Nuclear proliferation was only one of a long list of threats Mr. Clapper raised, from failing states and the migration crisis to terrorist plots by the Islamic State and potential cyberattacks. “In my 50-plus years in the intelligence business,” he said, “I cannot recall a more diverse array of challenges and crises than we confront today.”
The Islamic State, in particular, has grown even more lethal, with eight branches, a skilled use of cybertools and unrivaled success in recruiting fighters. Mr. Clapper estimated that 38,200 foreigners had traveled to Syria since the start of the civil war there, including at least 6,900 from Western countries.
The director of the Defense Intelligence Agency, Lt. Gen. Vincent R. Stewart, who testified with Mr. Clapper, predicted that the Islamic State would “probably attempt to conduct additional attacks in Europe and attempt to direct attacks on the U.S. homeland in 2016.”

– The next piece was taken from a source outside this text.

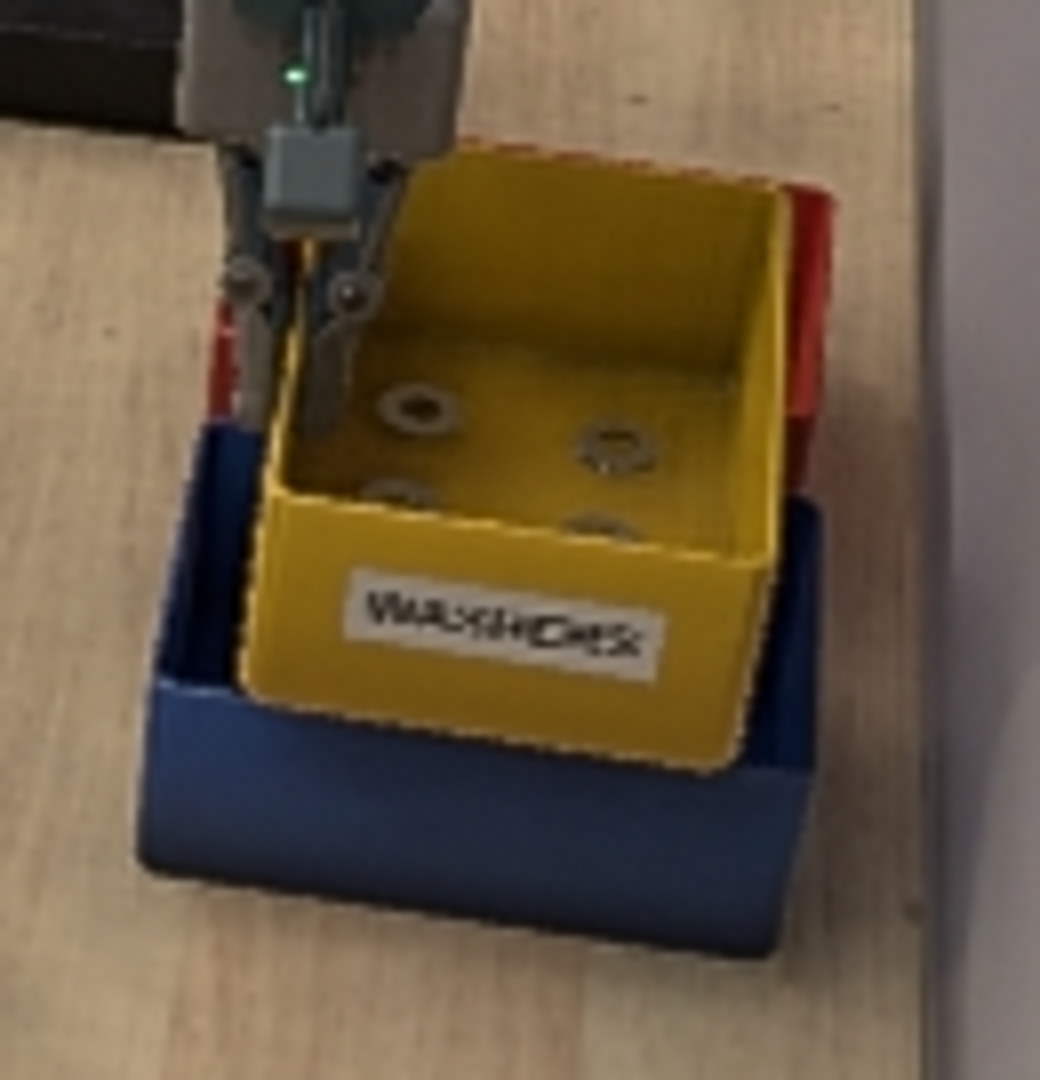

With North Korea testing a nuclear device and launching a satellite in quick succession, the White House has grown frustrated by its inability to curb the government in Pyongyang. Mr. Obama spoke with President Xi Jinping of China a few days before the satellite launch to urge him to use China’s influence over North Korea to prevent it.

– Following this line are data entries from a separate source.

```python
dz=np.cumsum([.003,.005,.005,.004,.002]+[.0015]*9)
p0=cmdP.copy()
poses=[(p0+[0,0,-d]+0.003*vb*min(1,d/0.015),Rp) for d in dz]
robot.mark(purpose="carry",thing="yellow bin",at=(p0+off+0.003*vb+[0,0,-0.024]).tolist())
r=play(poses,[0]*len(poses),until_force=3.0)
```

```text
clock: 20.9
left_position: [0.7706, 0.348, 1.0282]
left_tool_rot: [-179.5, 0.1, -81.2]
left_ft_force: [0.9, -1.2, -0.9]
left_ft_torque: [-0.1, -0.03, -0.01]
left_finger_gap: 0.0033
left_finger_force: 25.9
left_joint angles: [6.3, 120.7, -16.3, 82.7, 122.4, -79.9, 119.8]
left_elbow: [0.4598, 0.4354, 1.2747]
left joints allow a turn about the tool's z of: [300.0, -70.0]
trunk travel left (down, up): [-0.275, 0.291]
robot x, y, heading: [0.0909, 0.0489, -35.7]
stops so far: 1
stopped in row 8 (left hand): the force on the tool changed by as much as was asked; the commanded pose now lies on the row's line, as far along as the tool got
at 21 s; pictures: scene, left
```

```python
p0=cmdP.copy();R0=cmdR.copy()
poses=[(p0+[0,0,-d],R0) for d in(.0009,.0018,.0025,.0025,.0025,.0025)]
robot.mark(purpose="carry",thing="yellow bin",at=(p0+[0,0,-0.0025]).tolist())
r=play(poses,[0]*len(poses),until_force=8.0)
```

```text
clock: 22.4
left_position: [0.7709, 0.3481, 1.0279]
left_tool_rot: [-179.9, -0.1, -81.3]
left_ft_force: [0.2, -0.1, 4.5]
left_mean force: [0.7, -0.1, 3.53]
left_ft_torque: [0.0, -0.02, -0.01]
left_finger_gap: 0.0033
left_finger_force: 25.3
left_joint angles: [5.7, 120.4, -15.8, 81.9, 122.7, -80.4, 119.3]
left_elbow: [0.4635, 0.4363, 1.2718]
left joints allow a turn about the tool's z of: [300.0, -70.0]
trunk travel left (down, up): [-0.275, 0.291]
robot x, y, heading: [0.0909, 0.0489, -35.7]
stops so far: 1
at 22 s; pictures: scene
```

The United States has begun negotiations with South Korea about moving equipment to place an antiballistic missile system known as the Terminal High-Altitude Area Defense System, or THAAD, on the Korean Peninsula. Installing the system has been a subject of intense debate in Seoul because it could upset an already delicate relationship with Beijing.

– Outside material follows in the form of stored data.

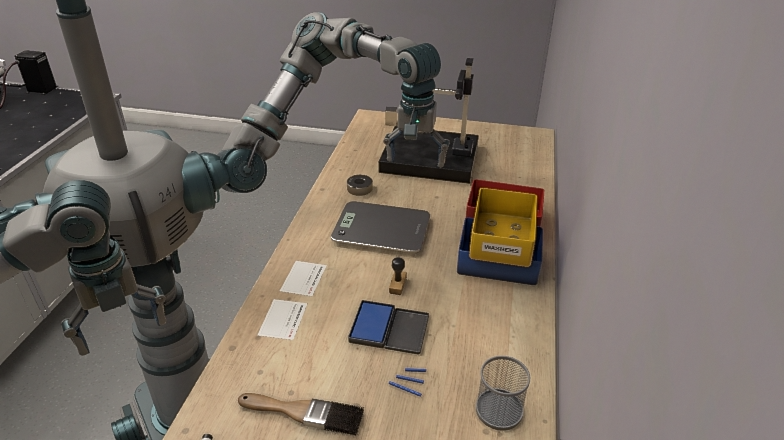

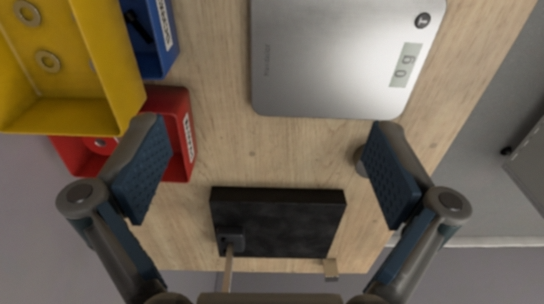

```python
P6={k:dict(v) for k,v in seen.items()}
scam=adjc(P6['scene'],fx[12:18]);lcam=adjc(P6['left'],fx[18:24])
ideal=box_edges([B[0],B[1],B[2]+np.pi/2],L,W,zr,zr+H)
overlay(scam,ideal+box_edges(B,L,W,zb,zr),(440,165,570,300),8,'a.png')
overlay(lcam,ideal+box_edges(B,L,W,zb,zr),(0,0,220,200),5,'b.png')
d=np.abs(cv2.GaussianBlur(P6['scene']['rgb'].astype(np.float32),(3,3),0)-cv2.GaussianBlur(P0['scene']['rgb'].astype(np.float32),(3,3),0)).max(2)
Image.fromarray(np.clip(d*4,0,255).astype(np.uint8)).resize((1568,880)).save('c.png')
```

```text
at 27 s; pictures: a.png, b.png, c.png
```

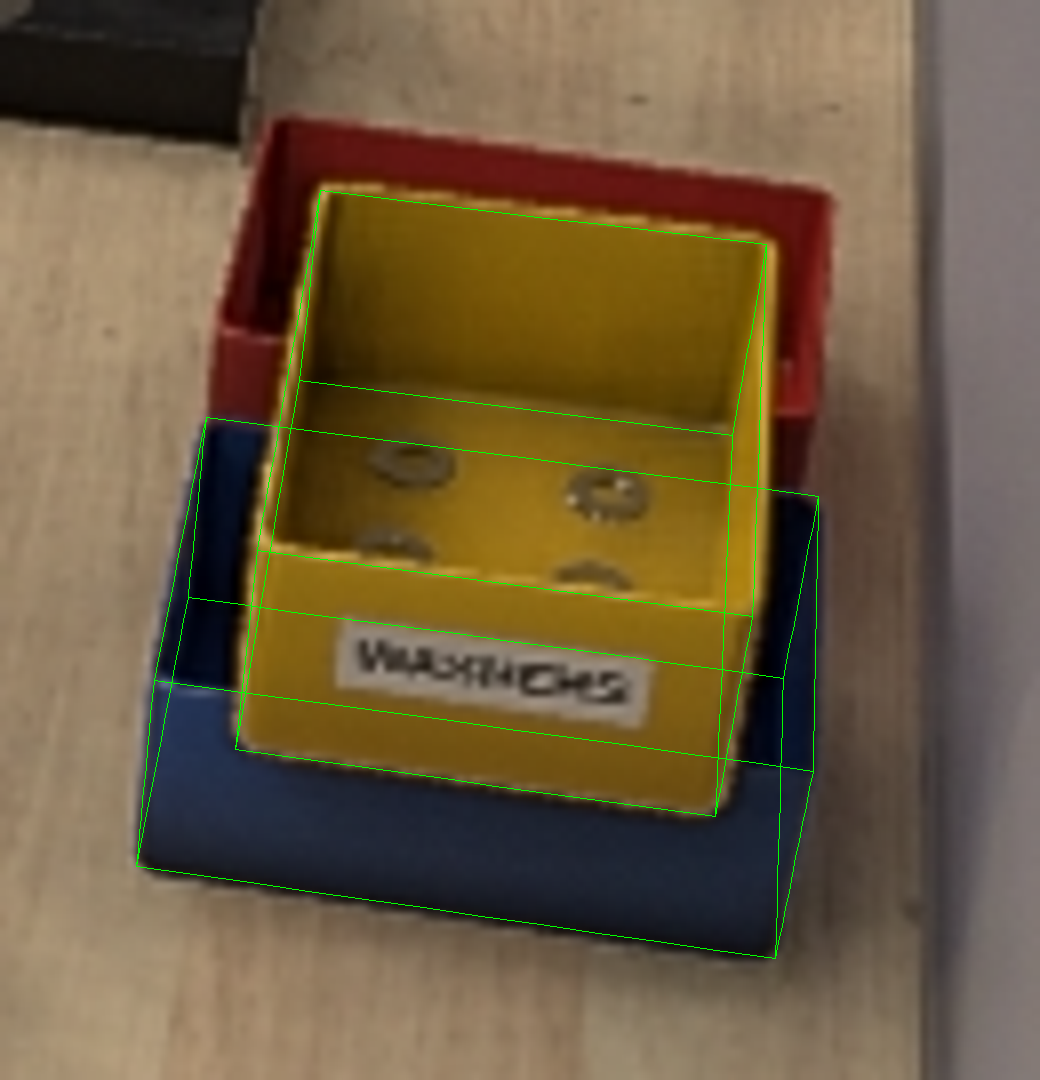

On Monday, the Chinese government expressed “deep concern” about the prospect of an antimissile system in the region, because the radar from such a system would penetrate its territory.
The White House has been careful not to criticize China for its failure to rein in North Korea. But Mr. Clapper emphasized that the Chinese account for 90 percent of North Korea’s trade, buying $1.2 billion worth of coal from their impoverished neighbor every year.
“To the extent that anyone has leverage over North Korea,” he said, “it’s China.”
White House officials stopped short of ranking North Korea as the world’s No. 1 proliferation threat. But with Iran in compliance with the terms of the nuclear deal, and with North Korea’s leader, Kim Jong-un, embarking on a series of provocative acts, Pyongyang has clearly supplanted Tehran as a focus for the president’s national security staff.
“Obviously, we are concerned about the risk of proliferation from North Korea,” the White House press secretary, Josh Earnest, said on Monday. “And the proliferation threat from Iran has, of course, been significantly diminished because of the international agreement to prevent them from obtaining a nuclear weapon.”
“If you were ranking them on the list and if at one point Iran were ranked above North Korea,” Mr. Earnest said, “that’s certainly no longer the case.”
In the past two years, Mr. Clapper has said that cyberattacks pose the greatest threat to the United States. In his testimony on Tuesday, he described a more subtle kind of threat, emerging from the possibility that advanced adversaries could manipulate data, everything from the guidance system for a weapon to the valves in a gas or water pipeline.
He noted that Russia was the most sophisticated cyberactor, China one of the most pervasive, and Iran and North Korea among the boldest.
For the first time Mr. Clapper also talked about how the “Internet of things” — autonomous cars, network-connected televisions and network-controlled home devices — provided “new opportunities for our intelligence collectors.”
It appeared to be a reference to the fact that the National Security Agency and domestic law enforcement agencies now have the opportunity to tap into appliances as well as phones for surveillance and, in many cases, the tracking of suspects or terrorists.